Siem Reap - Day 5
Siem Reap Travel Blog› entry 8 of 10 › view all entries
December 31st, 2007 – by: Traveller_Gin
We then went to visit an orphanage called the Sangkheum Orphanage (translates to the word Hope). The teachers that work here are volunteers and mostly are locals and they also live with the children in their little houses. This orphanage is so far different to the horror stories that I had read and heard about - it was great to see such a well run place with all details well thought out to benefit the children.
After this, I visited the War Museum which is an outdoor museum, well, collection, really of ex-military items including tanks, weapons, photos and a minefield area. This was quite interesting wandering around looking at everything - most items were labelled as to where they were found and when - it really bought it home to me how recent the Khmer atrocities are in modern history - many of the tanks were recovered in fields around Siemp Reap in the late 1990's and some in early 2000/2001. I didn't really know much about artillery, but I would imagine if someone has a good knowledge of military things they would find this to be quite interesting. I think I would have benefitted from having a guide here, but most things are labelled.
I visited Handicap International which is an NGO that had been built up by a group in Belgium originally which has now grown to an international organisation. The focus of Handicap International is to assist land mine victims. Here, a team of people concentrate on seeking people who need assistance and by providing prosthetic limbs and rehabiliting land mine victims. They explained that there are still on average 2 land mine accidents per day somewhere in Cambodia - it's still such a sobering thought. I visited the areas where they construct the prosthetics and they explained the process - extremely interesting and so worthy of support from the wider community.
After this, I visited another orphanage run by an Australian ex-pat who basically volunteers 11 months out of the year there. This orphanage was called The Green Gecko Project and again, looked to be run really well and I met the director who was as down to earth an Aussie you could get - it was nice to hear the Aussie accent from someone who is making a serious difference to the lives of others much less fortunate. I met some of the kids and volunteers there and everyone was so welcoming. My last visit was back once again to see my friends at the Angkor Association for Disabled. I wanted to spend some more time there with Sem and his team and he was gracious again for my visit.

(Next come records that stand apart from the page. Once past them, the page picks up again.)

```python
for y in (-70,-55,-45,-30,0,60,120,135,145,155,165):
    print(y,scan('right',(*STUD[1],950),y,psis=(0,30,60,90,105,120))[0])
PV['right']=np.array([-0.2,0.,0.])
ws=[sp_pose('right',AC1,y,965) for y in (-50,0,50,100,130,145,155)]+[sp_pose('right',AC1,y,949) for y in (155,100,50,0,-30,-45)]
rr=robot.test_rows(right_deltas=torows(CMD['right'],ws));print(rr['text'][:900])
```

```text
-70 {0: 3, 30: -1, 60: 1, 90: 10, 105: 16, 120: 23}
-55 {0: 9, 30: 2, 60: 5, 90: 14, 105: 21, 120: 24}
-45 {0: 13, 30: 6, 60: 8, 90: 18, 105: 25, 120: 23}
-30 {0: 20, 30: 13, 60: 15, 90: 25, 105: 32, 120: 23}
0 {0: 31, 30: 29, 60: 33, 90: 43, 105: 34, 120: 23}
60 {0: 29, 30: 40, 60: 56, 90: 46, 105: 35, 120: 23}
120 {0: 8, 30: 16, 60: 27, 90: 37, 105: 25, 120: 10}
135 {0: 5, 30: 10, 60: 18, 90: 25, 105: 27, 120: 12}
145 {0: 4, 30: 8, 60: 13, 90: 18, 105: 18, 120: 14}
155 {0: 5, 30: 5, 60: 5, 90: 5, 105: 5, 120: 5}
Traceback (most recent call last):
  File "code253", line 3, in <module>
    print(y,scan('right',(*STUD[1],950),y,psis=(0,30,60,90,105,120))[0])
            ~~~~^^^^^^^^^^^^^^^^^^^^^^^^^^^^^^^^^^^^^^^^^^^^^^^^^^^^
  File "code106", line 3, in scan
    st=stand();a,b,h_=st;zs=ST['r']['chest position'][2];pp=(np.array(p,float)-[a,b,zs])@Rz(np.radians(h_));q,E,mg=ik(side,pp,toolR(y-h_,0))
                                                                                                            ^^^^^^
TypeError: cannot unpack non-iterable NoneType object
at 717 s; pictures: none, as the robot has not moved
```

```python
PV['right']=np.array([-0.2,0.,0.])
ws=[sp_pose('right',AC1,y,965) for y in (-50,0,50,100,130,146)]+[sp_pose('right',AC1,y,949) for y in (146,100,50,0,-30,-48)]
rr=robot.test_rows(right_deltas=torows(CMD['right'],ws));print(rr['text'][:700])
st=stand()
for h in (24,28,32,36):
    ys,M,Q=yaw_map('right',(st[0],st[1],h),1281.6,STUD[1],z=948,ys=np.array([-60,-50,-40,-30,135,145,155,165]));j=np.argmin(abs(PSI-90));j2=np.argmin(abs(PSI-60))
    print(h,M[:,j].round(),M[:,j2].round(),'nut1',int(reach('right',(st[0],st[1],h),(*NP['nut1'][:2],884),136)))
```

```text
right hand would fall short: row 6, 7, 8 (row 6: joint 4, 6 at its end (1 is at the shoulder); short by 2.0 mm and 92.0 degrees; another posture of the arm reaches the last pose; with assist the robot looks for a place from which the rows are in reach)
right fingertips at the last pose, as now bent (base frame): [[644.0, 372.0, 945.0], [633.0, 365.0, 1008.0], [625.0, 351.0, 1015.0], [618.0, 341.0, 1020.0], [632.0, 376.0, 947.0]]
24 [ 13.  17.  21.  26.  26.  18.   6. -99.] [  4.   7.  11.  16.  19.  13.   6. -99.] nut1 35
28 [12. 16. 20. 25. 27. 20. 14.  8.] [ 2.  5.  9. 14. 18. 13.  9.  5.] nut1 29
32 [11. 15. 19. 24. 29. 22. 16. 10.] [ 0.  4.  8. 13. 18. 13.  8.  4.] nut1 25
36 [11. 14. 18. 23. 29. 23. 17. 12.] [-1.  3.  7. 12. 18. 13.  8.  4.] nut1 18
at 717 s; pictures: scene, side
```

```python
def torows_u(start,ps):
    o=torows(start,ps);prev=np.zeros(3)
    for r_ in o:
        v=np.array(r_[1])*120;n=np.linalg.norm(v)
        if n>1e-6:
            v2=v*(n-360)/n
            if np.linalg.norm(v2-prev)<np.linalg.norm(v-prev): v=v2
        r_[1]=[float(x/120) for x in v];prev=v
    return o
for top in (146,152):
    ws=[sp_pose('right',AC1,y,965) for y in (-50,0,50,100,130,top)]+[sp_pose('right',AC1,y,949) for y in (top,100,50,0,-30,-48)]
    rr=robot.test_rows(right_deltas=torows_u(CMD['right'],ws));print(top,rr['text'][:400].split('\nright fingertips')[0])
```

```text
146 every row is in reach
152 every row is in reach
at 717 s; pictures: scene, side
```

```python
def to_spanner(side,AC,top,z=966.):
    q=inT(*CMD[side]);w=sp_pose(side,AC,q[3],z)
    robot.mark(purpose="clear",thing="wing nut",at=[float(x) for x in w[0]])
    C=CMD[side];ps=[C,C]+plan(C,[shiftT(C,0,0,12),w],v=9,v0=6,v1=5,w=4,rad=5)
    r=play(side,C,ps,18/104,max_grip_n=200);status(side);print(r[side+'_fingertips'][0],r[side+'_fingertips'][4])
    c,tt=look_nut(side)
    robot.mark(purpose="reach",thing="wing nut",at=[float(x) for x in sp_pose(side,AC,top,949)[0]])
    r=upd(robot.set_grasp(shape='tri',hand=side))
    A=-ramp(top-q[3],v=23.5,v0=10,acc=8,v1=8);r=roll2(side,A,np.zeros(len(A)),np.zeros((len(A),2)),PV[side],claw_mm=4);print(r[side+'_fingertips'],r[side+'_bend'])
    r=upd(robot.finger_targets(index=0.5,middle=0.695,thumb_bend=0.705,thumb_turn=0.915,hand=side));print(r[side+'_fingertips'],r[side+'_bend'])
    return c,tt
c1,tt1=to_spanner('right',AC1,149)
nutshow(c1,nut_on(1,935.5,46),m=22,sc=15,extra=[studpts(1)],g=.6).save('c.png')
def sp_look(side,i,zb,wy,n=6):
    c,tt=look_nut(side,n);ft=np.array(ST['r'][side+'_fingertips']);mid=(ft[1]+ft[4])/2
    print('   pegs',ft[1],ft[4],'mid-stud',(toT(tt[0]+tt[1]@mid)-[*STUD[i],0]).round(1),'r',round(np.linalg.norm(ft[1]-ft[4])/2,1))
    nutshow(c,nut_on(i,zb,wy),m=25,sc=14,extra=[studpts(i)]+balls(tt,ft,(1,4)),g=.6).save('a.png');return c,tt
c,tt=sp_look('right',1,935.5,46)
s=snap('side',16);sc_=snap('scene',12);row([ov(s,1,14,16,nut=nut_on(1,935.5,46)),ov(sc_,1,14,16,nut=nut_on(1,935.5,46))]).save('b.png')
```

I was quite drained from my day of project visits.....and after freshening up at the hotel, went back into town to treat myself to another massage (well I was on holidays I figured!) at the Bodia spa and then to my most expensive meal for the entire trip - all $11USD of it - at Indochine which I could very highly recommend. Being New Years Eve, I headed back into Pub Street, to you guessed it, The Red Piano where I met up with some more locals and tourists alike. Although this was very much a different New Years Eve that I had been used to living in Sydney where the fireworks display alone could sustain a small underdeveloped country for a year I'm sure, the town definitely went off at New Years Eve and it was a great party atmosphere.